Under the terms of the agreement, Betta Pharmaceuticals has agreed to be responsible for clinical development and commercialization of MCLA-129 in China. As a key strategic component of the collaboration, Betta will retain a contract manufacturing organization with experience in filing Initial New Drug applications with U.S. and European regulatory authorities in order to produce clinical trial materials for the Chinese market and rest of world. Betta will facilitate regulatory filings and early stage clinical trial materials supply for potential use by Merus for development of MCLA-129 outside of China.
“This latest collaboration is representative of our long-term strategy to unlock Biclonics platform value beyond our core programs,” said Dr.
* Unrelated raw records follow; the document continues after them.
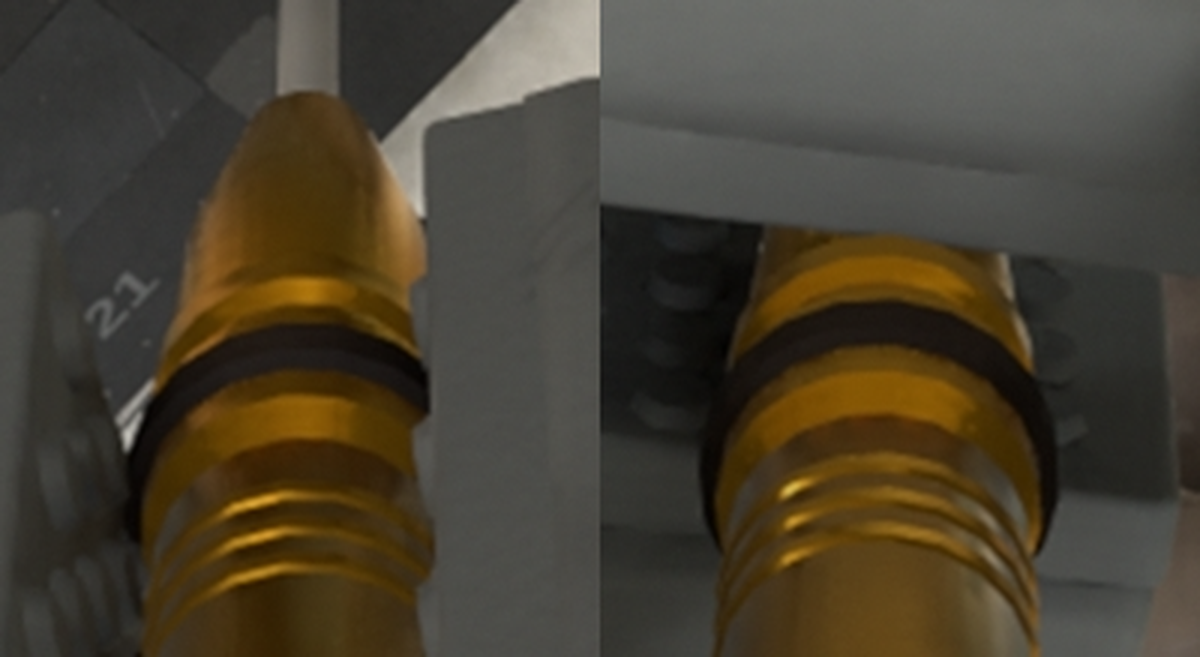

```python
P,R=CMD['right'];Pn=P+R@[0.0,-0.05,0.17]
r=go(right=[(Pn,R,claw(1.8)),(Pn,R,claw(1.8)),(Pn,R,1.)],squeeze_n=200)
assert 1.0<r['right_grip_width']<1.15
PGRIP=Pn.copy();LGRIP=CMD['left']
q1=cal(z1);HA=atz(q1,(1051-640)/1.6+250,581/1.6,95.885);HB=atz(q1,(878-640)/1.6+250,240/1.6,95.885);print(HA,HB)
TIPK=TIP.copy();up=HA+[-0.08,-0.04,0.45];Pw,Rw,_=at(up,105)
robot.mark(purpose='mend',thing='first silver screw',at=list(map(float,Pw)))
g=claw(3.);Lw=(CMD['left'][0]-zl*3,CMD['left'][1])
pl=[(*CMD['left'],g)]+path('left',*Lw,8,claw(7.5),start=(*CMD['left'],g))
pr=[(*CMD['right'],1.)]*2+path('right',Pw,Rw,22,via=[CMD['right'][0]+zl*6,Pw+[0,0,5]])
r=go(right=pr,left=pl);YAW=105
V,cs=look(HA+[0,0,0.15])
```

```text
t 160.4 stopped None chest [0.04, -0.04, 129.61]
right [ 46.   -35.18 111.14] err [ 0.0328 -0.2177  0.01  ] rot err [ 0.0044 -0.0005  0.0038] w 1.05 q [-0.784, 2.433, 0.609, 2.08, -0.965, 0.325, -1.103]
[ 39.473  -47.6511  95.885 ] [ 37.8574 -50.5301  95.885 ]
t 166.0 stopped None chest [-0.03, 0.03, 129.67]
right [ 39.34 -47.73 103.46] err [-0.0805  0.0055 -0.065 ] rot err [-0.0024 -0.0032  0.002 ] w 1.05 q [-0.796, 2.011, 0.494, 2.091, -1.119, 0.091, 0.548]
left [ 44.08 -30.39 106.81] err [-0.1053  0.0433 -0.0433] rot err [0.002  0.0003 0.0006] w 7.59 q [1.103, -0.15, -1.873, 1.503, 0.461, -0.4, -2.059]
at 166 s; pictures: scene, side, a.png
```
Ton Logtenberg, CEO of Merus. “Betta Pharma is a market leader in EGFR inhibitors in China and we anticipate will be a strong partner for Merus in MCLA-129 development.”
MCLA-129 is a Biclonics binding to EGFR and cMET for the treatment of solid tumors. EGFR is an important oncogenic driver in many cancers; the upregulation of c-MET signaling has been associated with resistance to EGFR inhibition.
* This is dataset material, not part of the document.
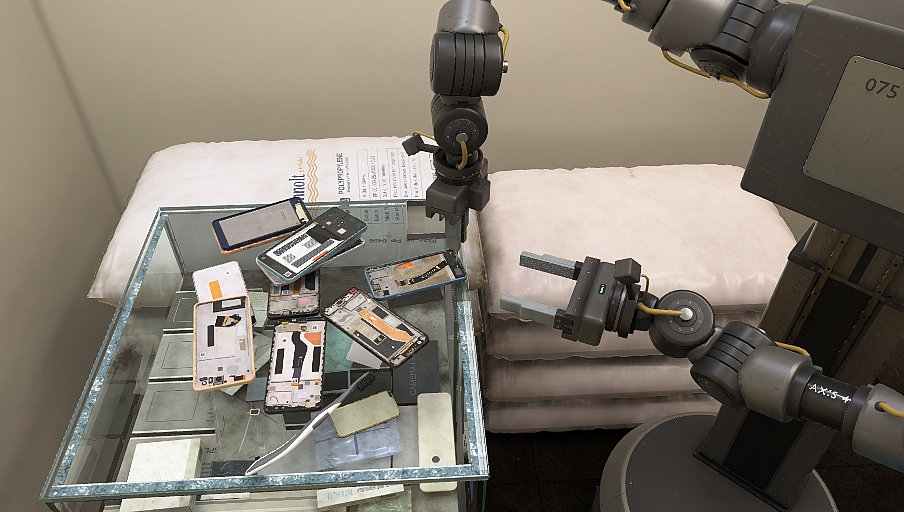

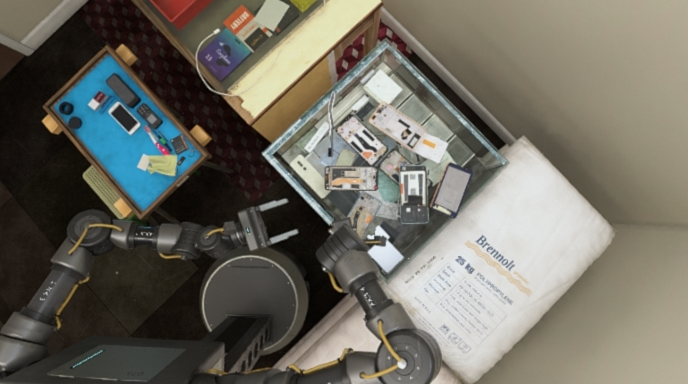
Bioclonics bispecific antibody therapeutics are based on the full-length format of immunoglobulin G antibodies and have been observed in preclinical and clinical studies to have several of the same features of conventional human monoclonal antibodies, such as long half-life and low immunogenicity.
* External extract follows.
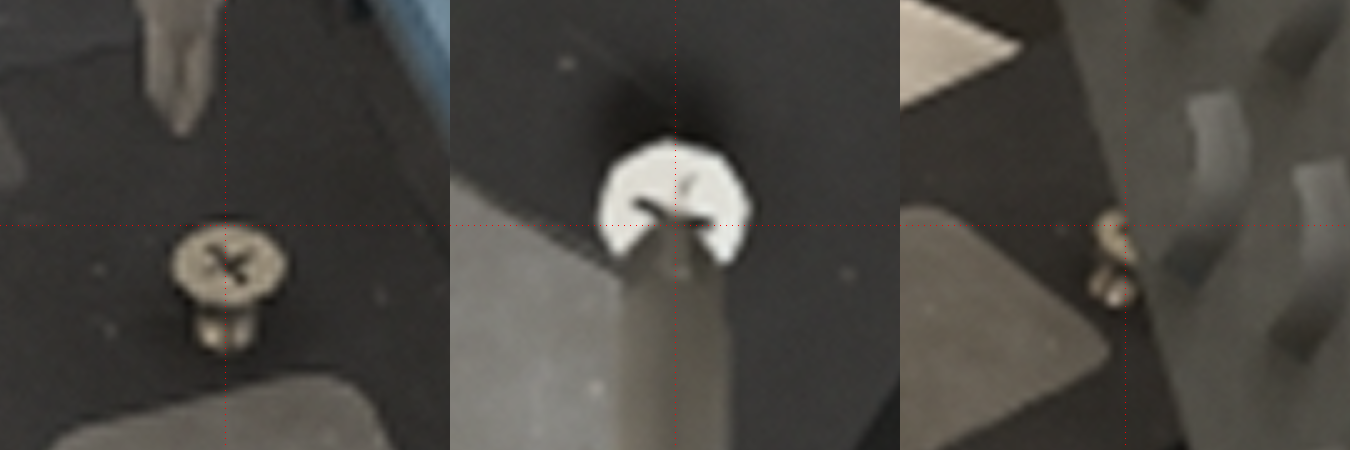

MCLA-129 has two distinct mechanisms of action. First, Merus’ Dock & Block mechanism of action blocks the signaling of EGFR as well as c-MET, with the potential to inhibit tumor growth and survival. Second, MCLA-129 utilizes GlymaxX antibody-dependent cell-mediated cytotoxicity (ADCC)-enhancement technology designed for greater cell-killing potential. Because the Dock & Block and ADCC mechanism of action is based on the co-expression of EGFR and c-MET, it is expected to have less toxicity compared to agents targeting EGFR alone.
In addition to receiving an upfront payment, Merus will be eligible to receive payments contingent upon Betta Pharmaceuticals achieving certain specified development and commercial goals in China. Merus will also be eligible to receive tiered royalty payments on sales in China from Betta Pharmaceuticals. Betta Pharmaceuticals will be eligible to receive payments contingent upon Merus achieving certain specified development and commercial goals, and will be eligible to receive tiered royalty payments on sales outside of China from Merus.
In other China-related news, U.S. company Promega Corp.’s latest microsatellite instability (MSI) technology has been granted an “innovation designation” by the Chinese National Medical Products Administration (NMPA). With this status, the path to become classified as an in-vitro diagnostic will gain “elevated efficiency,” the company says, by having a program coordinator assigned from NMPA and priority status for multiple processes.
“We are excited and honored with this decision from NMPA,” says Frank Fan, senior director of research and China operations at Promega. “Our Promega China team appreciated the emerging and important role our MSI technology can play in healthcare because of its sensitivity and prominent use around the world.”
This version of the Promega MSI platform, trademarked as ProDx in China, is the latest version (MSI 2.0) of the Promega MSI platform. The technology is a PCR-based method for detecting MSI, a form of genomic instability caused by the insertion or deletion of repeating bases called microsatellites during DNA replication and the failure of the mismatch repair system to correct these errors. MSI status is a measure of mismatch-repair deficiency commonly found in solid tumors, providing oncologists, pathologists and patients more information to determine the best treatment path. This new MSI technology is currently being accessed globally in investigator-initiated trials to determine its application in solid tumors beyond colon cancer.